Quizás eso explicaba la escasez de pescadores. De cualquier modo,
no podía esperar que viniesen a ayudarlo.
Sin embargo, aquella perspectiva no lo alarmaba. En el peor de los casos
seguiría allí acostado. Tenía agua y comida para
dos o tres días. Luego, cuando la mano se le deshinchase, iría
en el coche al rancho de Johnson, el más próximo.
Pasó la tarde. A la hora de cenar, sin ganas, preparó café
y bebió unas cuantas tazas. Sufría bastante, pero a pesar
del dolor y el café, se quedó dormido...
Se despertó de pronto, con la luz, advirtiendo que alguien había
abierto la puerta. Dos hombres en traje de calle, casi elegantes, escudriñaban
a su alrededor de una manera extraña, como asustados.
¡Estoy enfermo! dijo desde la cama.
El miedo de los hombres se transformó en pánico. Se volvieron
rápidamente y sin cerrar la puerta echaron a correr. Momentos después
se oyó el ruido de un motor, que se perdió enseguida en
las montañas.
Sintió miedo, entonces, por primera vez. Se incorporó y
miró por la ventana. El coche había desaparecido en el recodo.
¿Qué pasaba? ¿Por qué esa huida?
La luz venía de oriente. Había dormido hasta el amanecer.
La mano le dolía aún. Pero no se sentía enfermo.
Calentó el jarrito de café, preparó un poco de avena
y se acostó otra vez. Iría enseguida a casa de Johnson...
si antes no pasaba alguien que quisiera detenerse y ayudarlo.

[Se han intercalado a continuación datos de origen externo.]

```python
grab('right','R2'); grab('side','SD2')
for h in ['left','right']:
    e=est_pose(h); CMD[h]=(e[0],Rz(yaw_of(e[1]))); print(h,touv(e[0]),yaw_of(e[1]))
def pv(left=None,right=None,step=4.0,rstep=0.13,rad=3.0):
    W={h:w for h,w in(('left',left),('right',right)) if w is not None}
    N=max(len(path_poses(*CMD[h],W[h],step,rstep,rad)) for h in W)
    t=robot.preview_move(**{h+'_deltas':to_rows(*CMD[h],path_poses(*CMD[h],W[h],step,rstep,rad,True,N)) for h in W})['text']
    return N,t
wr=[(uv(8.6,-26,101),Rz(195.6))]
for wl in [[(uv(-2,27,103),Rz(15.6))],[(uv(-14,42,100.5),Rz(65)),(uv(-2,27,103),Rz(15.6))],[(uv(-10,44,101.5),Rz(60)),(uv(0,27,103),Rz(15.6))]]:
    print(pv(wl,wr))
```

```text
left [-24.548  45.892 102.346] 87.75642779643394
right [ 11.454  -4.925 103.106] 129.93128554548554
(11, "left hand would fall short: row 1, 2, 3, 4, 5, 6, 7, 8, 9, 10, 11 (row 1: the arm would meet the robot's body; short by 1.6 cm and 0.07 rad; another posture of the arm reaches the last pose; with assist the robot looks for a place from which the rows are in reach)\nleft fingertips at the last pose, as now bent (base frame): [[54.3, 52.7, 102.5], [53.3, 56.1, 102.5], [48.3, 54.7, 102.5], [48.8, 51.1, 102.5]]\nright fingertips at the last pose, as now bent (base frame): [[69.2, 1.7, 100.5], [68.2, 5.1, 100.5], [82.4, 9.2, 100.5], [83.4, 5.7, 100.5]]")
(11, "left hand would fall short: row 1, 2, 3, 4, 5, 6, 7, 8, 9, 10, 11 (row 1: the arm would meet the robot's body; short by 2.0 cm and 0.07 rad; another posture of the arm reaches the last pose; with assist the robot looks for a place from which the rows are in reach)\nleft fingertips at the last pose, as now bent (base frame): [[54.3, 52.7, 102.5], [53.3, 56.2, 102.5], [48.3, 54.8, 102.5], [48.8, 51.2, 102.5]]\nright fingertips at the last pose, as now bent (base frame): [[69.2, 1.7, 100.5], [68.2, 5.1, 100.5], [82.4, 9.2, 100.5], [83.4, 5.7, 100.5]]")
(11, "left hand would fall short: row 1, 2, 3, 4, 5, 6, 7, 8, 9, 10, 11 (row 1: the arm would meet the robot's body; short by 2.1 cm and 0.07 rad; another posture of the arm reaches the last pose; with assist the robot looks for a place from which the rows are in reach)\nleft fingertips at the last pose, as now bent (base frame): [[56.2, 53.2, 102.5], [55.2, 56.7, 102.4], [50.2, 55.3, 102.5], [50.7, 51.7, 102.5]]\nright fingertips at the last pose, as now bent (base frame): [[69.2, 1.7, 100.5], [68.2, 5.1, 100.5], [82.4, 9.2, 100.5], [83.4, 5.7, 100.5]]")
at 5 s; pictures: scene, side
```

Sin embargo, pronto empezó a empeorar. Se trataba, sin duda, de
una recaída. A media tarde estaba realmente asustado. Tumbado en
la cama, redactó una nota, explicando lo que había ocurrido.
No pasaría mucho tiempo sin que alguien lo encontrase. Sus padres,
sin noticias, telefonearían a Johnson. Logró garabatear
con la mano izquierda unas pocas palabras. Luego firmó: Ish. El
esfuerzo de escribir el nombre completo, Isherwood Williams, le pareció
inútil y, además, todo el mundo lo conocía por aquel
diminutivo.
A medianoche, como el náufrago que ve pasar a lo lejos, desde una
balsa, un buque trasatlántico, oyó un ruido de coches, dos
coches, que subían por la carretera. Se acercaron y luego siguieron
adelante, sin detenerse. Los llamó, pero se sentía muy débil,
y su voz, estaba seguro, no atravesaba aquellos doscientos metros.
Antes del crepúsculo, no sin esfuerzo, se incorporó tambaleándose
y encendió la lámpara. No quería quedarse a oscuras.
Se inclinó luego, aprensivamente, hacia el espejito que colgaba
del techo inclinado. El rostro no parecía más largo y flaco
que antes, pero tenía las mejillas encendidas. Los grandes ojos
azules, congestionados, que lo miraban con un ardor febril y el hirsuto
cabello castaño completaban el retrato de un hombre muy enfermo.
Se volvió a la cama, sin miedo, pero seguro casi de que iba a morir.
De pronto se sentía helado; enseguida, devorado por la fiebre.
La lámpara sobre la mesa iluminaba los rincones de la cabaña.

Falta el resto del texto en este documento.